Défendre la "défenseure des enfants" ?
Charles Ségalen
(28/09/2009 19:09)
Ce qui est plutôt douteux c'est, d'emblée, la fonction de Défenseur des enfants dans ce qu'elle voit le jour en 2000, à l'initiative du gouvernement Jospin, alors que son ministre de l'Intérieur, JP Chevènement, appuyé par la secrétaire d'Etat à la Famille, S. Royal, projette de retirer l'assistance éducative à la juridiction des mineurs « afin de permettre à celle-ci de mieux se consacrer à sa lourde tâche pénale ». Discours repris mot pour mot par R. Dati et N. Morano pour justifier de la disparition programmée du juge des enfants au civil. En effet, derrière le supposé Défenseur des enfants pointait déjà en 2000 une volonté de déshabiller l'intérêt de l'enfant pour celui de la Famille, une certaine famille, celle supposée précéder la société, à qui incomberait la réussite comme l'échec de l'éducation, pour mieux désengager la collectivité de cette charge, autrement dit de son coût. Charge assurée pour partie par la justice civile des mineurs, la réforme de la protection de l'enfance de mars 2007 ayant signé son acte de décès, les obsèques prévus pour la réforme l'ord. 45 à venir.

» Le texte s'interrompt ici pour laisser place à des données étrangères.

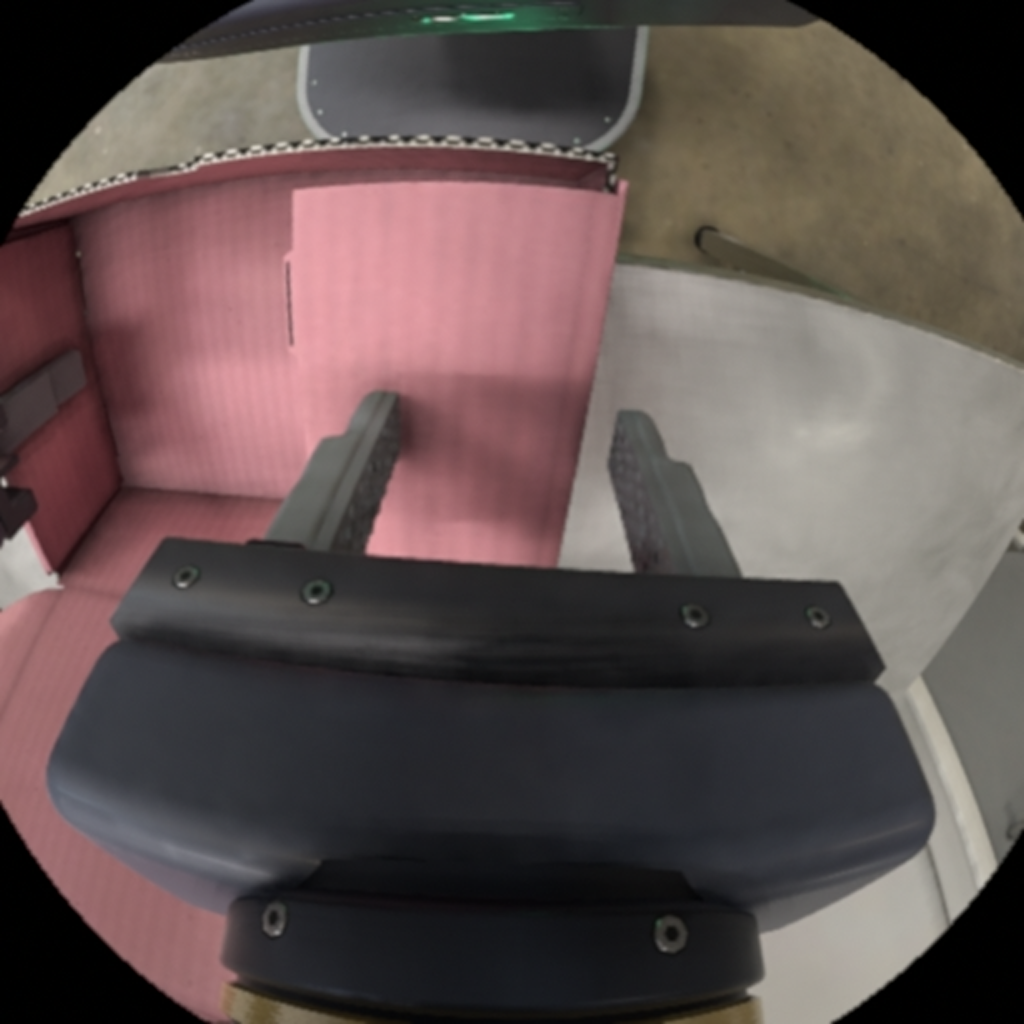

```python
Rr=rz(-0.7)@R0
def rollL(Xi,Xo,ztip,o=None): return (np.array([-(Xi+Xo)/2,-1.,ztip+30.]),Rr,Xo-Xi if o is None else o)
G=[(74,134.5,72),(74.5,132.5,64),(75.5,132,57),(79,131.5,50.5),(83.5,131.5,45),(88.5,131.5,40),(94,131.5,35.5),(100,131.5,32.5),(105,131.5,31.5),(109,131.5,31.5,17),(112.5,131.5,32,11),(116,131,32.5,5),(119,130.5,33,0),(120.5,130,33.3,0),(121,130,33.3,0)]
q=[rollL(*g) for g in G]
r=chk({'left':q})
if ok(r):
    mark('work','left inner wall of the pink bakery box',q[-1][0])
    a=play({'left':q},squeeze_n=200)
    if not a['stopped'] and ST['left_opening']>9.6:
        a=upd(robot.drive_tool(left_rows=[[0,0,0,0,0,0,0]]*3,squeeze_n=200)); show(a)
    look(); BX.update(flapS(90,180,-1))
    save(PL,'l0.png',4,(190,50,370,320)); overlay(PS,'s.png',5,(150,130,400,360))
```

Si la défensoeure des enfants à largement trempé dans l'idéologie moralisatrice de cette gauche, ''gauchissant'' à l'envi les pratiques de protection de l'enfance (j'ai en mémoire l'article odieux de Claire Brisset dans Le Monde diplomatique de janvier 2001, fustigeant le « délit de pauvreté » des parents d'enfants confiés à l'ASE par décision de justice, et poussant jusqu'à faire le lien avec les génocides de l'époque pour « secouer, s'agissant d'enfants, la torpeur ambiante »...), et si elle a pris du recul par rapport à l'idéologie, sécuritaire cette fois, où menait ce « réarmement parental » (Chauvière), je reste persuadé que la suppression de sa fonction, alors même que le vers était dans son fruit, participe de la dé-mission attendue du juge des enfants, et qu'il faut dénoncer haut et fort ce pas de plus dans la dérive familialiste-populiste qui gagne. J'ajoute à cette protestation, l'amertume de constater que nombre de ceux qui s'élèvent aujourd'hui contre le sort réservé à la défenseure des enfants et le dérapage sécuritaire de la justice des mineurs, sont les mêmes qui, hier, par leur discours ou leur silence ont acté le tournant moralisateur qui l'a précédé et, pour partie, permis.